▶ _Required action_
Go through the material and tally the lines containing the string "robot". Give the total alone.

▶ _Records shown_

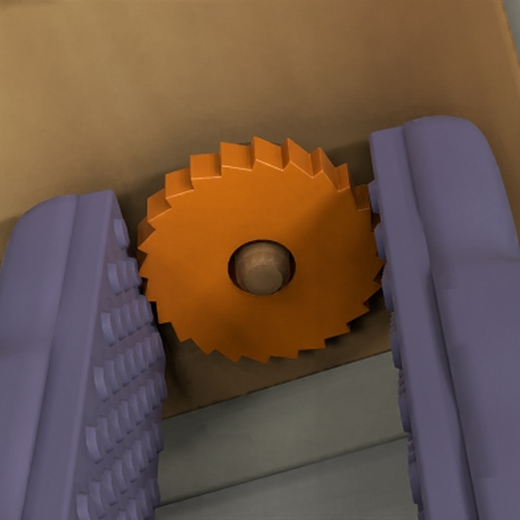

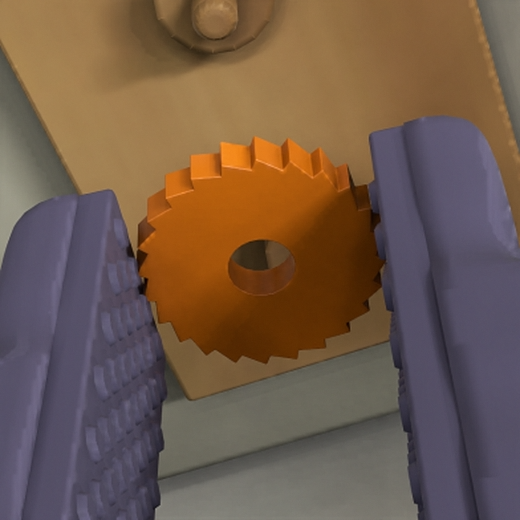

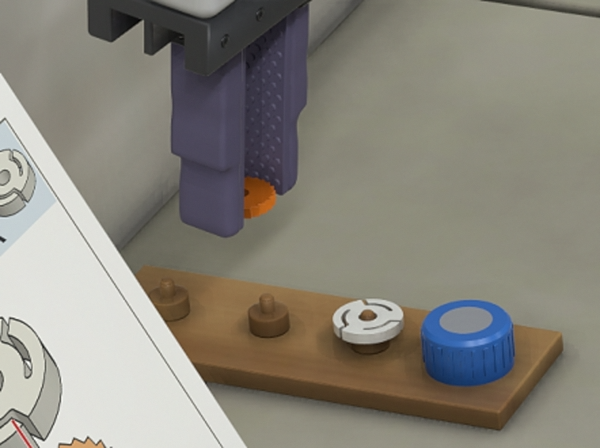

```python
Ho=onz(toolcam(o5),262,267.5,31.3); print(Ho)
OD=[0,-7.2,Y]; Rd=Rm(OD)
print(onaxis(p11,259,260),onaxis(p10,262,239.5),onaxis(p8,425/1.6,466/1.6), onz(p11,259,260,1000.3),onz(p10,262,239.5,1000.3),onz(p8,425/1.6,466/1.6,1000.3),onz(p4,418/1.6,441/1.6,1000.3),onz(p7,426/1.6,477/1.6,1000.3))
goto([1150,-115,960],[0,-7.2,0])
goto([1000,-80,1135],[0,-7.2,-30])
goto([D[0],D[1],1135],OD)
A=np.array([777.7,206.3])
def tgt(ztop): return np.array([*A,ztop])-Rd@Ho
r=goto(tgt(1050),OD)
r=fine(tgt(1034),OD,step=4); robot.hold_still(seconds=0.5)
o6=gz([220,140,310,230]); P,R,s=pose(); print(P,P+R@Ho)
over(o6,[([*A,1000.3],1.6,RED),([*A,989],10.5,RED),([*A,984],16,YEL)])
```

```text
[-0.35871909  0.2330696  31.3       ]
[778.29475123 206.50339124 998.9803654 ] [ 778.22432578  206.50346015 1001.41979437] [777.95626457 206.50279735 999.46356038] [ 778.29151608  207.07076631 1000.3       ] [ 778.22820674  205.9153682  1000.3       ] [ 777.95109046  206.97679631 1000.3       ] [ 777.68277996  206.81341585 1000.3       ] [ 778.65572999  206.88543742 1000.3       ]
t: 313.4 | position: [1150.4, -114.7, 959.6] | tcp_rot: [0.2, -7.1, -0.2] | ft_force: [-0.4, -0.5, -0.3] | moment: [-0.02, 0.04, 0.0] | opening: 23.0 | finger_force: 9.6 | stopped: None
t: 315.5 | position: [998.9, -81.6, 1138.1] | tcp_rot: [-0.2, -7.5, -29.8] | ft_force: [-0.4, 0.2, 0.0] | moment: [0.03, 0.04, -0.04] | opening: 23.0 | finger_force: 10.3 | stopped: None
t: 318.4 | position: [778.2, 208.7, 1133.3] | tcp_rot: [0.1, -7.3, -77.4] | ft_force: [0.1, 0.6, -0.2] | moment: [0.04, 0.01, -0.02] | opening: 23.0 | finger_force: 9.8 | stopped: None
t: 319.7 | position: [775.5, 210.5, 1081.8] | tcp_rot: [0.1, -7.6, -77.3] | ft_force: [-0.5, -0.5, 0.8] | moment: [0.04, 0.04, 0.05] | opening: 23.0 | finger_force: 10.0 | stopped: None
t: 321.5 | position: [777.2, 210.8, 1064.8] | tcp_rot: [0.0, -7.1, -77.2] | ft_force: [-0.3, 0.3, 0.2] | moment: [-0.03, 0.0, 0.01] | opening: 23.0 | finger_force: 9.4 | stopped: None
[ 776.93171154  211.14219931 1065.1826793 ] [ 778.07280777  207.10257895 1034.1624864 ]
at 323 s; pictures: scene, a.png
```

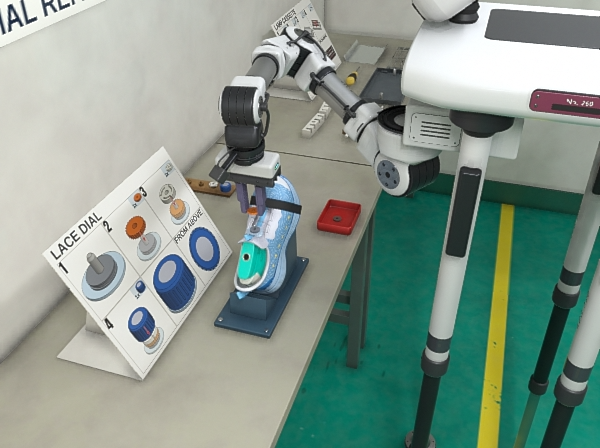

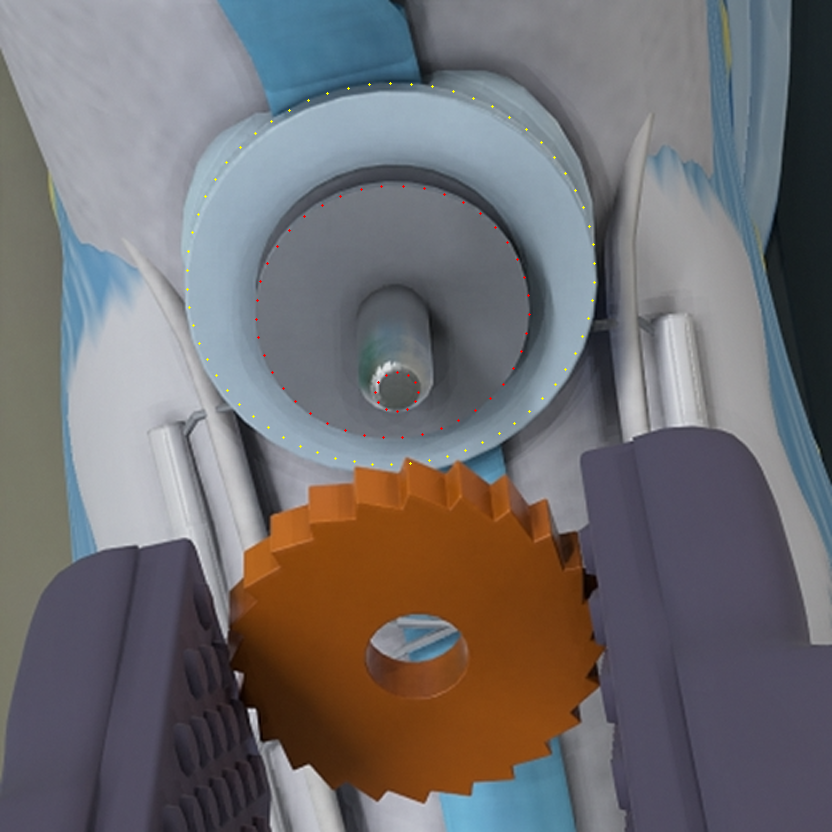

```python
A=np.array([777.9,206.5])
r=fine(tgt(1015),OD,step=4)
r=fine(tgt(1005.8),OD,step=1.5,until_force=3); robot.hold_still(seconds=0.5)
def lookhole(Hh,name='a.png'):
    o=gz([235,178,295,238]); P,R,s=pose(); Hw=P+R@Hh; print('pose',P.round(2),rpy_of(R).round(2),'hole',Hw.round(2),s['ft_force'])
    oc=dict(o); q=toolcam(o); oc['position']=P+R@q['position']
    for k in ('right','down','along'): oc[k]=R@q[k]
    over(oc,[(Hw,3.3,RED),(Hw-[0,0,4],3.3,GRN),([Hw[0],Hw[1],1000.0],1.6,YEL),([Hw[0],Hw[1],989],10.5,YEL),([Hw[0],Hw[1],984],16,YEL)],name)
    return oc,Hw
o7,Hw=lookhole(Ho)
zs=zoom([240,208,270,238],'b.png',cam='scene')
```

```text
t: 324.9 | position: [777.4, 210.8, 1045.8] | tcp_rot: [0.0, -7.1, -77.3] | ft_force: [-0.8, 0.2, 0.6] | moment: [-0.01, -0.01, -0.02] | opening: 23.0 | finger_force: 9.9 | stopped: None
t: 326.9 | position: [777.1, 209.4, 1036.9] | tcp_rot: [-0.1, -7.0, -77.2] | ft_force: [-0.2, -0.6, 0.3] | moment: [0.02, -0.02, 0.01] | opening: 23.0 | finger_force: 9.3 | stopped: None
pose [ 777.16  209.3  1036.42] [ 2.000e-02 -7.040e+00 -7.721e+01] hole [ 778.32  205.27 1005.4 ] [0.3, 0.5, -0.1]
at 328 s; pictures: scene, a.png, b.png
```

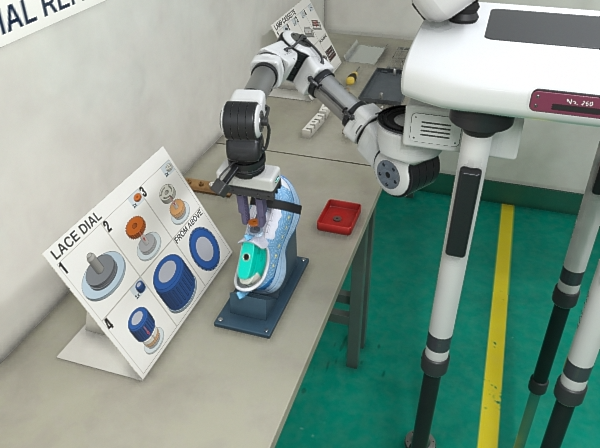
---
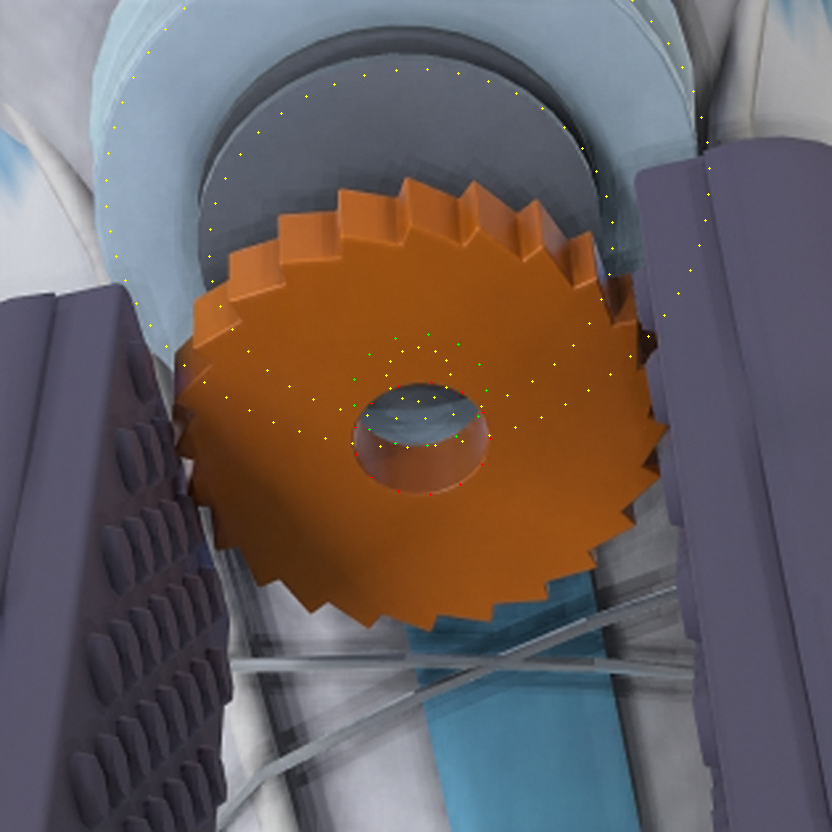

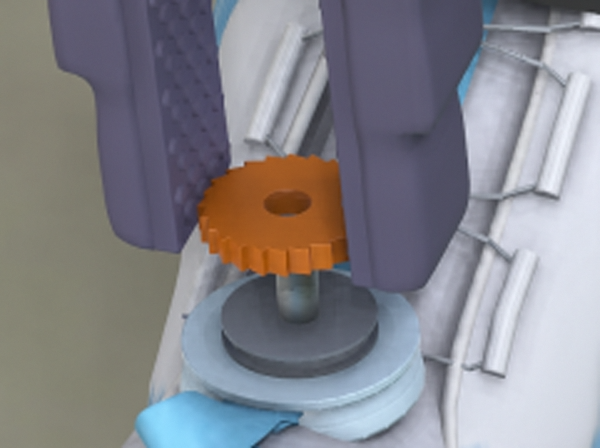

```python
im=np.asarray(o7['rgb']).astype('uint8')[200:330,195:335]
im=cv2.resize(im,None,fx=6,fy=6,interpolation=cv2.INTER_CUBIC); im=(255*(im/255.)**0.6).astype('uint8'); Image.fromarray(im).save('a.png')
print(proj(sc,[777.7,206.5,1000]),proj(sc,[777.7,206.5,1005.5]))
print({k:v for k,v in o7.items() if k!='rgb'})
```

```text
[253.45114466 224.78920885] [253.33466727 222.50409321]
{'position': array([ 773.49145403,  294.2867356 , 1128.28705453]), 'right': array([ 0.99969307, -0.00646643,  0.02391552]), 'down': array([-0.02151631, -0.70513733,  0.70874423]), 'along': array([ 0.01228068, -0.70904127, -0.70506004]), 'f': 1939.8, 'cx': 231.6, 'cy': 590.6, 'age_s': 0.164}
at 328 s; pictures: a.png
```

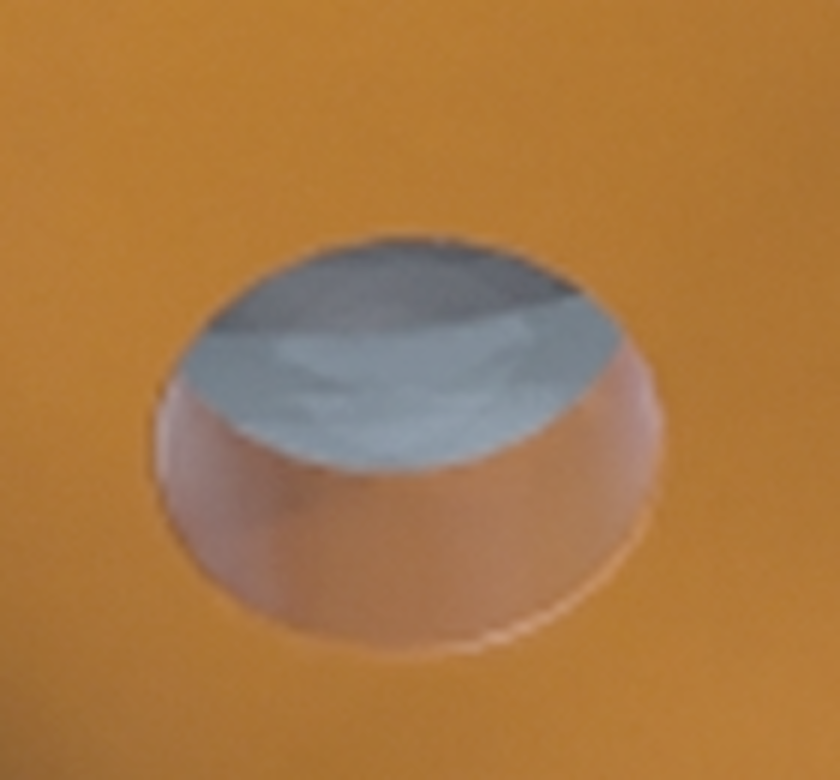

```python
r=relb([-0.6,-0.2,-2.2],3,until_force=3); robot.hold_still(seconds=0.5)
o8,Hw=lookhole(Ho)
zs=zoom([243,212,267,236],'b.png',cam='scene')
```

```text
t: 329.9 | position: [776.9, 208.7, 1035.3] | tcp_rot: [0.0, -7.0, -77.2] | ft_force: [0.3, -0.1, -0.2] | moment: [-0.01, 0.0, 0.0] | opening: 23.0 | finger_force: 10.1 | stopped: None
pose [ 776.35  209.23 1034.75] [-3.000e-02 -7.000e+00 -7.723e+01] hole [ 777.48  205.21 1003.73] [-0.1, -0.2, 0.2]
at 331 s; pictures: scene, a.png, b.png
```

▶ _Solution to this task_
3